Étant à la retraite depuis de nombreuses années, les contraintes du boulot-métro-dodo ne sont plus à l’ordre du jour ou tout du moins se sont axées sur celles qui incombent à nos enfants.
Bref, la pensée s’est faite plus humaniste depuis l’arrêt de mes activités professionnelles car l’esprit est devenu plus disponible pour faire un retour sur les textes moralistes qui nous étaient enseignes à l’école primaire. Nous pouvons enfin disposer de tout notre temps pour approfondir quantités de mots.
La philosophie est devenue une source à explorer pour alimenter fort justement le monde de nos nombreuses pensées.

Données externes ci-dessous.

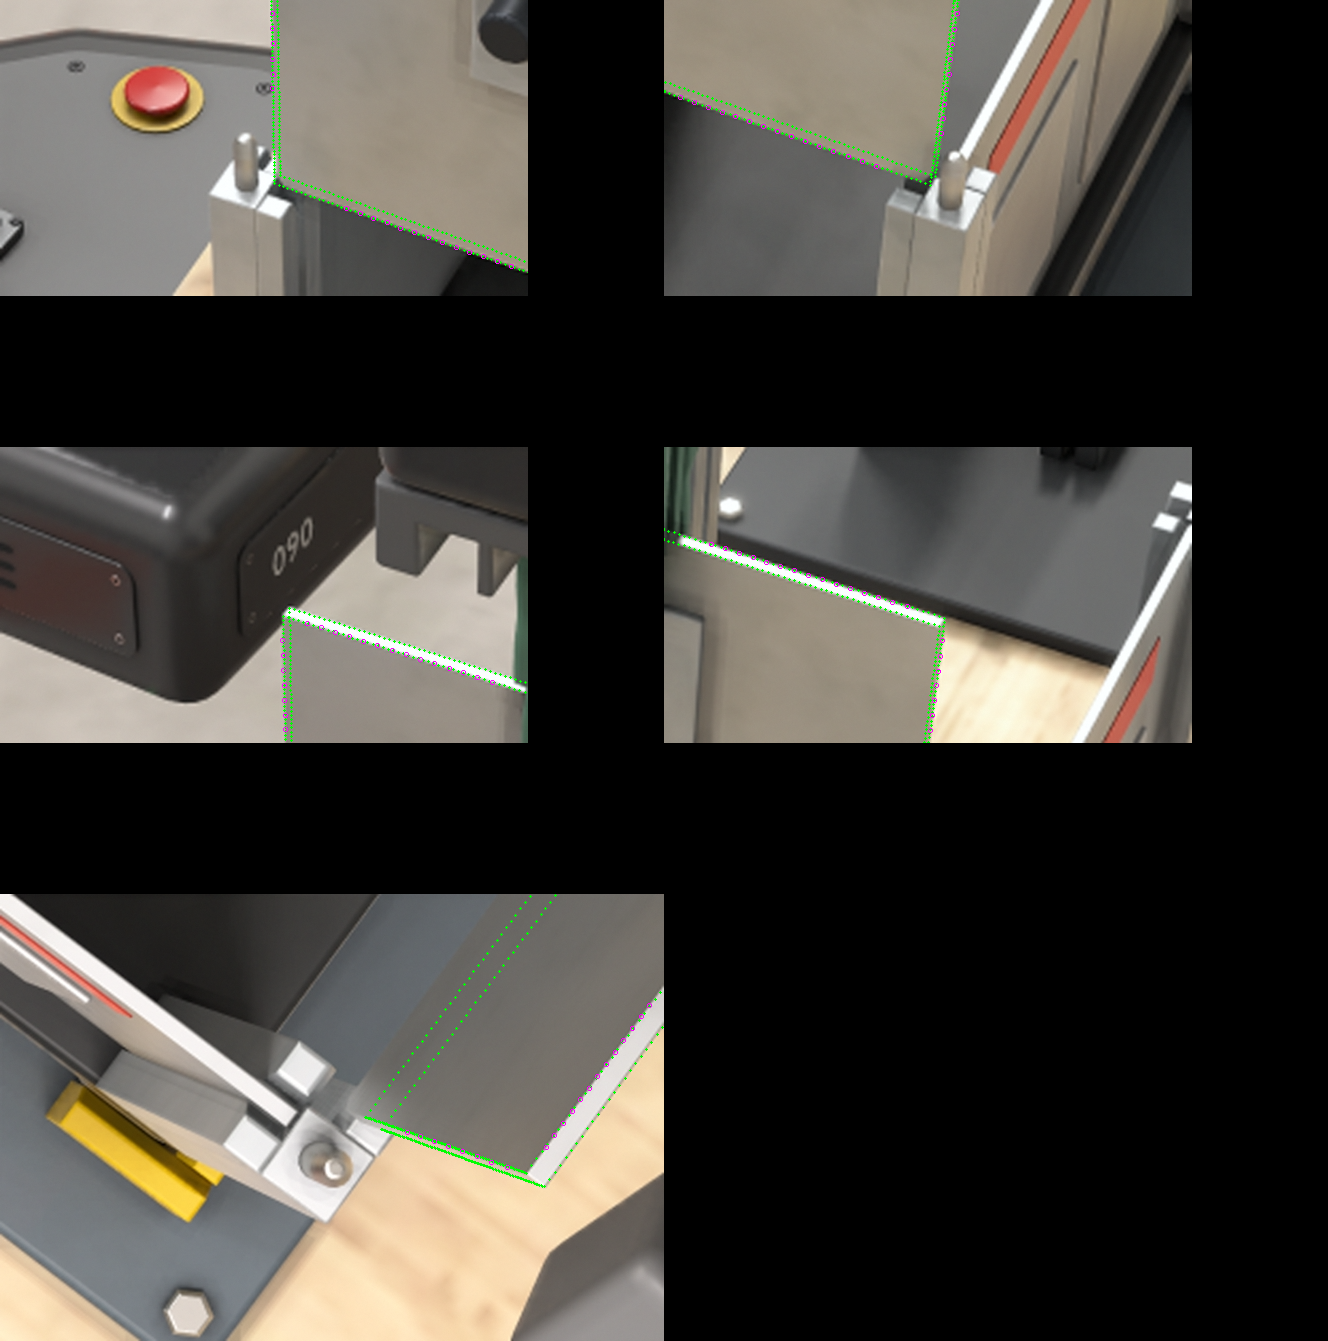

Etant atteint d’une maladie lourde et douloureuse, il m’est difficile de m’évader en pensée de ce corps fardeau. Certes, chaque matin, j’espère trouver au cours de la journée, pouvoir m’évader par la lecture ou par l’écoute d’une de mes oeuvres musicales préférée. SHUBERT – MOZART…
musique ancienne
Bonjour,
Lecteur assidu de Sciences Humaines, je me fais un plaisir de répondre à cette question incongrue mais tellement IMPORTANTE, à la fois indiscrète, banal mais symptomatique de notre existence.
Eh bien ce fut ce matin (après-midi pour vous; j’habite en Martinique). J’écoutais France Inter et l’émission Pop pop d’Antoine Decaunes. A l’écoute de l’interview de J.P Gauthier ; j’ai réfléchi aux raisons pour lesquelles j’avais dès ma tendre enfance découvert la « géographie ». Bizarrement, je pense que grâce à « mon amoureuse » de l’époque je découvrais la géographie française! Certes, elle n’était pas géographe mais son père passait tous les jours presque devant ma fenêtre de notre pavillon pour aller aux halles de Paris avec son semi-remorque Berliet TLM 180 ; il était (mort depuis) transporteur indépendant). Alors pour je ne sais quel miracle, je suis devenu amoureux aussi des cartes Michelin au 1/200 000 et je parcourais la France sur ses routes nationales avec un petit camion Dinky toys au 1/43 ème que je faisais circuler autour de la table familiale en respectant la vitesse moyenne du véhicule, du profil de la route des pentes rencontrées!
J’ai presque honte de vous raconter cela!
Aujourd’hui … inspecteur de l’éducation en retraite, agé de 70 ans, je n’avais pas pensé écrire ces quelques lignes! Je vais aller plus loin de manière personnelle.